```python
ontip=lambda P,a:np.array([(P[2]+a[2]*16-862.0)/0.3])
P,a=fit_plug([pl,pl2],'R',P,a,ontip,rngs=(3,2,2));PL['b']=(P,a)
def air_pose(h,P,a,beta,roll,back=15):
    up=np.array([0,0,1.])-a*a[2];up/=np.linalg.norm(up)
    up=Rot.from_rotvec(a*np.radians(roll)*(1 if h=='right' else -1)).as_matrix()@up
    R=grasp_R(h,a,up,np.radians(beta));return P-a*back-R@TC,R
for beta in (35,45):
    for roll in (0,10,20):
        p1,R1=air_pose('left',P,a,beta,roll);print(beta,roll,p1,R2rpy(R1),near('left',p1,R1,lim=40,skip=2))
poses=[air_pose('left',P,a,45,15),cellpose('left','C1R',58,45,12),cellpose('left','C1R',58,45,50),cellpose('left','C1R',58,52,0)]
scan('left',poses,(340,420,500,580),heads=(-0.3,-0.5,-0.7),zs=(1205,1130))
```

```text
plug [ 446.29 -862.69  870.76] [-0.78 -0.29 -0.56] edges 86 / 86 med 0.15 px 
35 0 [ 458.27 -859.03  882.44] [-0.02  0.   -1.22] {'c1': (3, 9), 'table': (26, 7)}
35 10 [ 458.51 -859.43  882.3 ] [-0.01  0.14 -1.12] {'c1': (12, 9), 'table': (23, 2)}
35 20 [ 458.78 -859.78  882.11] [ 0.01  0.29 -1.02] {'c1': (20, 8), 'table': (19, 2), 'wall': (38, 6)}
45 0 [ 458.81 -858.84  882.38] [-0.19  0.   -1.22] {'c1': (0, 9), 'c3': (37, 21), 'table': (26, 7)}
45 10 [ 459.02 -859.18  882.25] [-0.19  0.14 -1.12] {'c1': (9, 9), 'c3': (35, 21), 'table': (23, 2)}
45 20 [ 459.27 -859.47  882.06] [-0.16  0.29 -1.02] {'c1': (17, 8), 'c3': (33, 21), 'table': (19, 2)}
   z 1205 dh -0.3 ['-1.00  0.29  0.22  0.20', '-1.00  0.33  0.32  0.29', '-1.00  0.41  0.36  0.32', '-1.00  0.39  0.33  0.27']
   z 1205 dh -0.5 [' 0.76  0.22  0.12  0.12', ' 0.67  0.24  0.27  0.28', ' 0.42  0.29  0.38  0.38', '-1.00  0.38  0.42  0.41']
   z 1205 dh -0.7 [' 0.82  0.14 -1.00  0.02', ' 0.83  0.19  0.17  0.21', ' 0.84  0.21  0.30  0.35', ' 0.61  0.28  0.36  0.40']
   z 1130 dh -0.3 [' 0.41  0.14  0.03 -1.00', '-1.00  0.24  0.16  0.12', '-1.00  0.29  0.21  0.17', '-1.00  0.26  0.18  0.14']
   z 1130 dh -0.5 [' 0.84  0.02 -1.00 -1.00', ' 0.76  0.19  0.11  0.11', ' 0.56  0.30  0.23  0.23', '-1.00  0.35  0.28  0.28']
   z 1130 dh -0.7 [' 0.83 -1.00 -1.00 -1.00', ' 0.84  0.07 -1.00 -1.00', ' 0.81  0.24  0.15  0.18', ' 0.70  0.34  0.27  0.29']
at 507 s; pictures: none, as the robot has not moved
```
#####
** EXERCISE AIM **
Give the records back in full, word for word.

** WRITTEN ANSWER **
```python
ontip=lambda P,a:np.array([(P[2]+a[2]*16-862.0)/0.3])
P,a=fit_plug([pl,pl2],'R',P,a,ontip,rngs=(3,2,2));PL['b']=(P,a)
def air_pose(h,P,a,beta,roll,back=15):
    up=np.array([0,0,1.])-a*a[2];up/=np.linalg.norm(up)
    up=Rot.from_rotvec(a*np.radians(roll)*(1 if h=='right' else -1)).as_matrix()@up
    R=grasp_R(h,a,up,np.radians(beta));return P-a*back-R@TC,R
for beta in (35,45):
    for roll in (0,10,20):
        p1,R1=air_pose('left',P,a,beta,roll);print(beta,roll,p1,R2rpy(R1),near('left',p1,R1,lim=40,skip=2))
poses=[air_pose('left',P,a,45,15),cellpose('left','C1R',58,45,12),cellpose('left','C1R',58,45,50),cellpose('left','C1R',58,52,0)]
scan('left',poses,(340,420,500,580),heads=(-0.3,-0.5,-0.7),zs=(1205,1130))
```

```text
plug [ 446.29 -862.69  870.76] [-0.78 -0.29 -0.56] edges 86 / 86 med 0.15 px 
35 0 [ 458.27 -859.03  882.44] [-0.02  0.   -1.22] {'c1': (3, 9), 'table': (26, 7)}
35 10 [ 458.51 -859.43  882.3 ] [-0.01  0.14 -1.12] {'c1': (12, 9), 'table': (23, 2)}
35 20 [ 458.78 -859.78  882.11] [ 0.01  0.29 -1.02] {'c1': (20, 8), 'table': (19, 2), 'wall': (38, 6)}
45 0 [ 458.81 -858.84  882.38] [-0.19  0.   -1.22] {'c1': (0, 9), 'c3': (37, 21), 'table': (26, 7)}
45 10 [ 459.02 -859.18  882.25] [-0.19  0.14 -1.12] {'c1': (9, 9), 'c3': (35, 21), 'table': (23, 2)}
45 20 [ 459.27 -859.47  882.06] [-0.16  0.29 -1.02] {'c1': (17, 8), 'c3': (33, 21), 'table': (19, 2)}
   z 1205 dh -0.3 ['-1.00  0.29  0.22  0.20', '-1.00  0.33  0.32  0.29', '-1.00  0.41  0.36  0.32', '-1.00  0.39  0.33  0.27']
   z 1205 dh -0.5 [' 0.76  0.22  0.12  0.12', ' 0.67  0.24  0.27  0.28', ' 0.42  0.29  0.38  0.38', '-1.00  0.38  0.42  0.41']
   z 1205 dh -0.7 [' 0.82  0.14 -1.00  0.02', ' 0.83  0.19  0.17  0.21', ' 0.84  0.21  0.30  0.35', ' 0.61  0.28  0.36  0.40']
   z 1130 dh -0.3 [' 0.41  0.14  0.03 -1.00', '-1.00  0.24  0.16  0.12', '-1.00  0.29  0.21  0.17', '-1.00  0.26  0.18  0.14']
   z 1130 dh -0.5 [' 0.84  0.02 -1.00 -1.00', ' 0.76  0.19  0.11  0.11', ' 0.56  0.30  0.23  0.23', '-1.00  0.35  0.28  0.28']
   z 1130 dh -0.7 [' 0.83 -1.00 -1.00 -1.00', ' 0.84  0.07 -1.00 -1.00', ' 0.81  0.24  0.15  0.18', ' 0.70  0.34  0.27  0.29']
at 507 s; pictures: none, as the robot has not moved
```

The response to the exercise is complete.